CSS allows you to configure Z position (whether something is behind something or not), precise scaling options based on the resolution (including options like switching between pixel and percentage based scaling), ability to position UI elements anywhere on a per pixel or % basis, the ability to dynamically control the viability of any element based on a huge number of things (window size, what the user is doing, ect), Precise spacing and sizing control of every element including element size, margins, and padding including the flexibility to automatically adjust those values based on the size of other elements (hence how you can get dynamic sizing of elements) that scales from extremely granular (per element) to global (all elements) and everything in between, and last but not least the ability to configure how folders and files are displayed. I'm aware there are some that want miter columns, that'd be possible via CSS. What a thumbnail view but with float tile like descriptions? Possible via CSS. You can even have the descriptions only show and expand under mouse hover, because you can do some pretty interactive things via CSS.

That's what I do currently for a portion of my files and it's a huge PITA. Have you tried putting a thousand character in the metadata editor comments field and then navigating to a portion in the middle? It takes ages. It also isn't accessible to DOPUS for columns. In order to get that to work I have to put the data into the name and use RegEx to make custom columns, which comes with it's own set of drawbacks as described earlier.

Although I suppose if file names were hide-able it wouldn't be an issue so maybe that's the easiest way to go about adding custom metadata (although filename size limits would still be restricting, especially with longer file paths).

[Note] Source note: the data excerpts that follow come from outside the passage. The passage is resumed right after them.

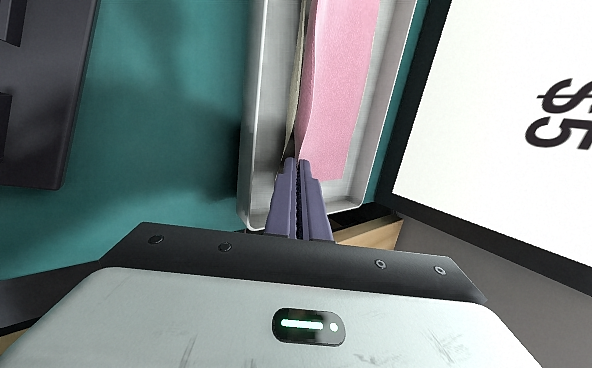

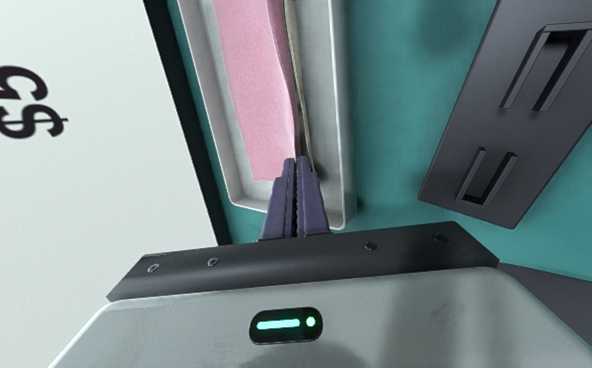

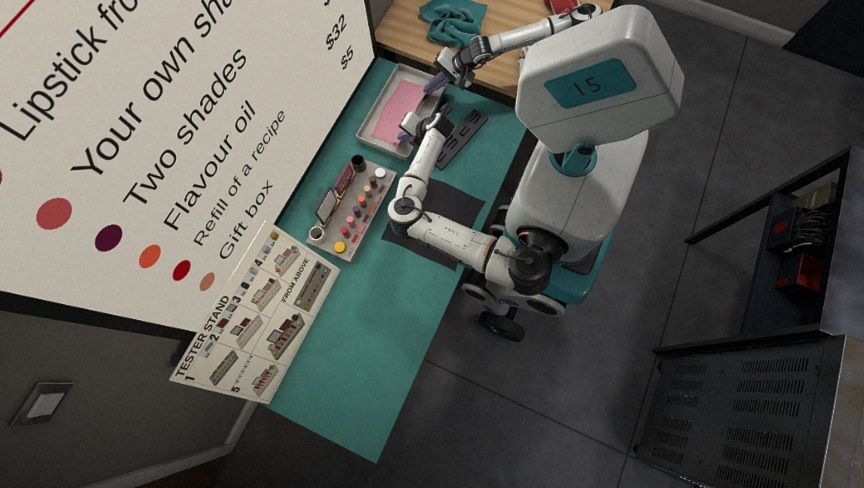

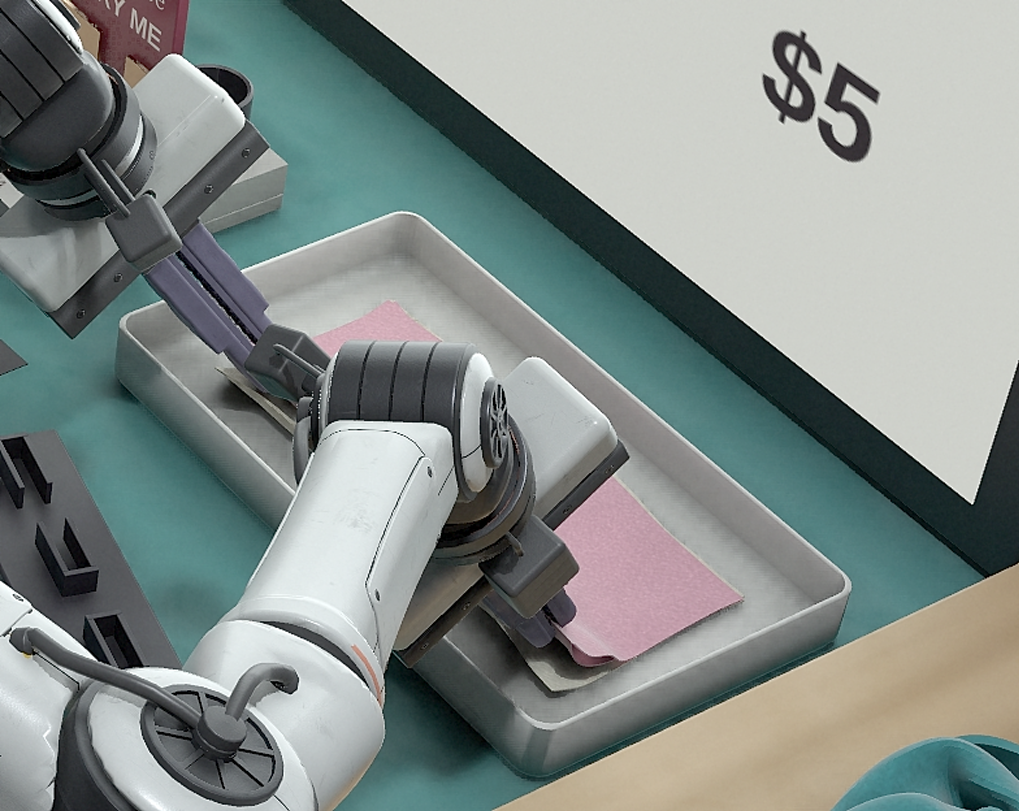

Any device that can view a webpage uses CSS based interfaces for those webpages. Your tablet, phone, computer, ect. IoT devices like smart doorbells usually not as they run on proprietary operating systems or a stripped down OS only designed to do a few things but they do have the hardware power. CSS was created in 1996 but it become the defacto web standard in 2004 (as in, it was widely used). You could run it on hardware as low end as a calculator.

Excuse my use of the word compiler, that was incorrect. I meant the engine that's responsible for parsing the CSS. You can optimize CSS code but that's not what I was referencing so my mistake.

Appreciate it Leo! I wouldn't impose upon the DOPUS staff as to actually request that all these features be added for a single person, that's too much to ask. Just wanted to get people thinking, different ideas can sometimes lead to a strengthening of an existing approach.